Mazette, il y a toujours des punkettes. Il y a Mademoiselle K, qui raconte des trucs invraisemblables, tu sais pas si elle chante, tu sais pas si elle joue, qui vient de sortir un disque. C’est comme si elle avait les Stooges derrière, où un groupe garage anglais des années 60-70 dont le principal attrait est de prosuidre des décibels, les vieux appellent ça du rock. Ça me rappelle aussi cette chanson, « Ballroom Blitz », de qui est-ce déjà… Sauvage, quoi.

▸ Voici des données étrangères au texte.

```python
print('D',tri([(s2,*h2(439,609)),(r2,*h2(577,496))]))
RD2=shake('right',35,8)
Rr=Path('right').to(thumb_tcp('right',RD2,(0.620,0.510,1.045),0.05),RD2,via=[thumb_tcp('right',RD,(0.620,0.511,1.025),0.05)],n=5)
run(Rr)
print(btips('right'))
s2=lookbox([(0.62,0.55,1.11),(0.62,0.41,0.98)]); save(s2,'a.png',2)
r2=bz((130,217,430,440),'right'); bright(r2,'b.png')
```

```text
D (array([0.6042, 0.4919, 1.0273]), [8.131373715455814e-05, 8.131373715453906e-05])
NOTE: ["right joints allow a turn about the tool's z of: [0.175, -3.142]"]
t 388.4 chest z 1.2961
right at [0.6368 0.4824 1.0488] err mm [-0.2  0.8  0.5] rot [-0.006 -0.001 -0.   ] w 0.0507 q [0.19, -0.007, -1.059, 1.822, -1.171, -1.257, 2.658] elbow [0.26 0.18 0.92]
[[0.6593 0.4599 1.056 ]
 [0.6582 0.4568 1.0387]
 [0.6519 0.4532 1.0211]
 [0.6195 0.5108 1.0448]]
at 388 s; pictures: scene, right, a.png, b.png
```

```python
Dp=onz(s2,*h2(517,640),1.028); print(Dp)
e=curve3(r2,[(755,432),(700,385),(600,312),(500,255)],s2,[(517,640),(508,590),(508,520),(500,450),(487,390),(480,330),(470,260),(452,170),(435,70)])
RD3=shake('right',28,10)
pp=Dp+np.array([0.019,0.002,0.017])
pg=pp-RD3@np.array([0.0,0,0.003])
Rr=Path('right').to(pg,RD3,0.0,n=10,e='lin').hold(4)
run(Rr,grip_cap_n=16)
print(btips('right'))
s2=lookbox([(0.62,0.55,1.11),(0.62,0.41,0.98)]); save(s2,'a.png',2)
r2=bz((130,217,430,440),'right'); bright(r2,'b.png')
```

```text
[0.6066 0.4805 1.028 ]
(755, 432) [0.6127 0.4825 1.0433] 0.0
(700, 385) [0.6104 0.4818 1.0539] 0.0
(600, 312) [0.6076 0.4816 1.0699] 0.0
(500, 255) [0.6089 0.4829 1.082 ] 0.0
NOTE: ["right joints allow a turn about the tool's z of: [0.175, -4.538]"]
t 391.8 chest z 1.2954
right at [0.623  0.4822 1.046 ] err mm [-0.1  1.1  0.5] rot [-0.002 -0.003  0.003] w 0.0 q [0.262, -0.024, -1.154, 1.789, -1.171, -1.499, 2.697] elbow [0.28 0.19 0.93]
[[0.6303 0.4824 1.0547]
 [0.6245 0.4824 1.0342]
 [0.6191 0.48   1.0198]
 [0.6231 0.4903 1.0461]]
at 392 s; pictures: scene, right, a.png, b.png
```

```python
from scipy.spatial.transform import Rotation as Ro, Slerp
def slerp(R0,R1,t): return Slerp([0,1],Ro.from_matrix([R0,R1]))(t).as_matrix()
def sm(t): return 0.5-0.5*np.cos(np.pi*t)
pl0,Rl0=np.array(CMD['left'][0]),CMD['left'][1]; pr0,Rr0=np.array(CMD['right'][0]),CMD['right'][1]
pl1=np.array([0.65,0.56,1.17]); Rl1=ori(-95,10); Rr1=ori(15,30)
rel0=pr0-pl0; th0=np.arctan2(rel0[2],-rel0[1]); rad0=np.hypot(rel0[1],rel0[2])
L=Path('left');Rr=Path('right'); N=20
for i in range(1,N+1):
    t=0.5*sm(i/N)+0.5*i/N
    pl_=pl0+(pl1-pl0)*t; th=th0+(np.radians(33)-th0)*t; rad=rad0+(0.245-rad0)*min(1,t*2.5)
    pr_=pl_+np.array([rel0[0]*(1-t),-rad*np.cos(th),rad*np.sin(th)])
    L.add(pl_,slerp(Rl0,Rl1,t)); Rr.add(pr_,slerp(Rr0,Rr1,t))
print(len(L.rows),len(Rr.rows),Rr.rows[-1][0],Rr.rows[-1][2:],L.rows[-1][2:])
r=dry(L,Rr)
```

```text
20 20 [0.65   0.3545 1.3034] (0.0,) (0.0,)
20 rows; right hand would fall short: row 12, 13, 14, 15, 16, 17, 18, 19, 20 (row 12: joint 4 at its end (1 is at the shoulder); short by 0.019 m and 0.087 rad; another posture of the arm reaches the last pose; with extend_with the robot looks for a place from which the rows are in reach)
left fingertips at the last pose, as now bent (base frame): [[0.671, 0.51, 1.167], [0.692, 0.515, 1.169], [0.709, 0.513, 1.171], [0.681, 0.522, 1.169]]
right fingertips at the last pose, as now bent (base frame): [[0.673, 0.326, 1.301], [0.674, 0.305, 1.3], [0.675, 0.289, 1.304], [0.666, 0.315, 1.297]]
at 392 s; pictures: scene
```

Quand Mademoiselle K vous chante « Jamais la paix », vous avez illico l’envie de la lui foutre. On ne sait jamais, une avoinée est si vite arrivée. Si vous voulez savoir ce que veut dire le terme « écorché vif », adaptez-le au féminin et écoutez Mademoiselle K. Etrange d’ailleurs, ces jeunes filles qui font une musique si ravagée, si enragée, si rageuse. « Je suis plus qui je suis », « Je suis grave », « Je suis pas si tarée, pas si carrée », « je suis bleue »… Franchemant, si j’éatais son mec, je m’inquiéterais… A supposer bien sûr qu’il y ait de quoi s’inquiéter. En bref, dette demoiselle K est assez punk kafkaïenne, bourrée d’énergie mais petite fille dans l’âme, un coup elle vous embrasse, un coup elle vous mord, mais elle laisse en tout cas pantois.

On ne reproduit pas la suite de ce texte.